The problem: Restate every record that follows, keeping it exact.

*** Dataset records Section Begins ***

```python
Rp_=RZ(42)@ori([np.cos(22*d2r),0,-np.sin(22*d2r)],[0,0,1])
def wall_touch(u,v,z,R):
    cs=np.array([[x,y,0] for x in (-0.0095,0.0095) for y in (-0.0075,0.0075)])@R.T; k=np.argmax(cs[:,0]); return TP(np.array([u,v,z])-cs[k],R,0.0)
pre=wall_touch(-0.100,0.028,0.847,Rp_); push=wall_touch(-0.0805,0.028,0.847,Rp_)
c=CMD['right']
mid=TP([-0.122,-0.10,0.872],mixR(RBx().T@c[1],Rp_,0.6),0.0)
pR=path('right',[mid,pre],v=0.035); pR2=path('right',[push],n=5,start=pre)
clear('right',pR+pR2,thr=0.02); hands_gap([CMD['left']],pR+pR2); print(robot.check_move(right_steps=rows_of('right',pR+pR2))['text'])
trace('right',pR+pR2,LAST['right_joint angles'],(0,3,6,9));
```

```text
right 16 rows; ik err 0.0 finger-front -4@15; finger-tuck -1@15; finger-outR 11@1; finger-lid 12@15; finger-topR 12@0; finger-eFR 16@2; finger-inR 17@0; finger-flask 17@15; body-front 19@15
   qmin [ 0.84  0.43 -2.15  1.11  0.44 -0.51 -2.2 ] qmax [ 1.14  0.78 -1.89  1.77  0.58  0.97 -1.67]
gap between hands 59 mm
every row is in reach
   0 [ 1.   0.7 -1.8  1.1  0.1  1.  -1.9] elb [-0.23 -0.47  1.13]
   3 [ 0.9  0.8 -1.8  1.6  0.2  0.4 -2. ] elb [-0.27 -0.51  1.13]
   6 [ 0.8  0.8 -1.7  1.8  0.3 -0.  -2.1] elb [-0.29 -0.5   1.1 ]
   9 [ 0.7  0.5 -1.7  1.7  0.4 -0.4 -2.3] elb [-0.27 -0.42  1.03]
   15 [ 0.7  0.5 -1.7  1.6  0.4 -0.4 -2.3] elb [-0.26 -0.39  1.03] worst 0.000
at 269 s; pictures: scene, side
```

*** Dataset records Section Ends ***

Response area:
```python
Rp_=RZ(42)@ori([np.cos(22*d2r),0,-np.sin(22*d2r)],[0,0,1])
def wall_touch(u,v,z,R):
    cs=np.array([[x,y,0] for x in (-0.0095,0.0095) for y in (-0.0075,0.0075)])@R.T; k=np.argmax(cs[:,0]); return TP(np.array([u,v,z])-cs[k],R,0.0)
pre=wall_touch(-0.100,0.028,0.847,Rp_); push=wall_touch(-0.0805,0.028,0.847,Rp_)
c=CMD['right']
mid=TP([-0.122,-0.10,0.872],mixR(RBx().T@c[1],Rp_,0.6),0.0)
pR=path('right',[mid,pre],v=0.035); pR2=path('right',[push],n=5,start=pre)
clear('right',pR+pR2,thr=0.02); hands_gap([CMD['left']],pR+pR2); print(robot.check_move(right_steps=rows_of('right',pR+pR2))['text'])
trace('right',pR+pR2,LAST['right_joint angles'],(0,3,6,9));
```

```text
right 16 rows; ik err 0.0 finger-front -4@15; finger-tuck -1@15; finger-outR 11@1; finger-lid 12@15; finger-topR 12@0; finger-eFR 16@2; finger-inR 17@0; finger-flask 17@15; body-front 19@15
   qmin [ 0.84  0.43 -2.15  1.11  0.44 -0.51 -2.2 ] qmax [ 1.14  0.78 -1.89  1.77  0.58  0.97 -1.67]
gap between hands 59 mm
every row is in reach
   0 [ 1.   0.7 -1.8  1.1  0.1  1.  -1.9] elb [-0.23 -0.47  1.13]
   3 [ 0.9  0.8 -1.8  1.6  0.2  0.4 -2. ] elb [-0.27 -0.51  1.13]
   6 [ 0.8  0.8 -1.7  1.8  0.3 -0.  -2.1] elb [-0.29 -0.5   1.1 ]
   9 [ 0.7  0.5 -1.7  1.7  0.4 -0.4 -2.3] elb [-0.27 -0.42  1.03]
   15 [ 0.7  0.5 -1.7  1.6  0.4 -0.4 -2.3] elb [-0.26 -0.39  1.03] worst 0.000
at 269 s; pictures: scene, side
```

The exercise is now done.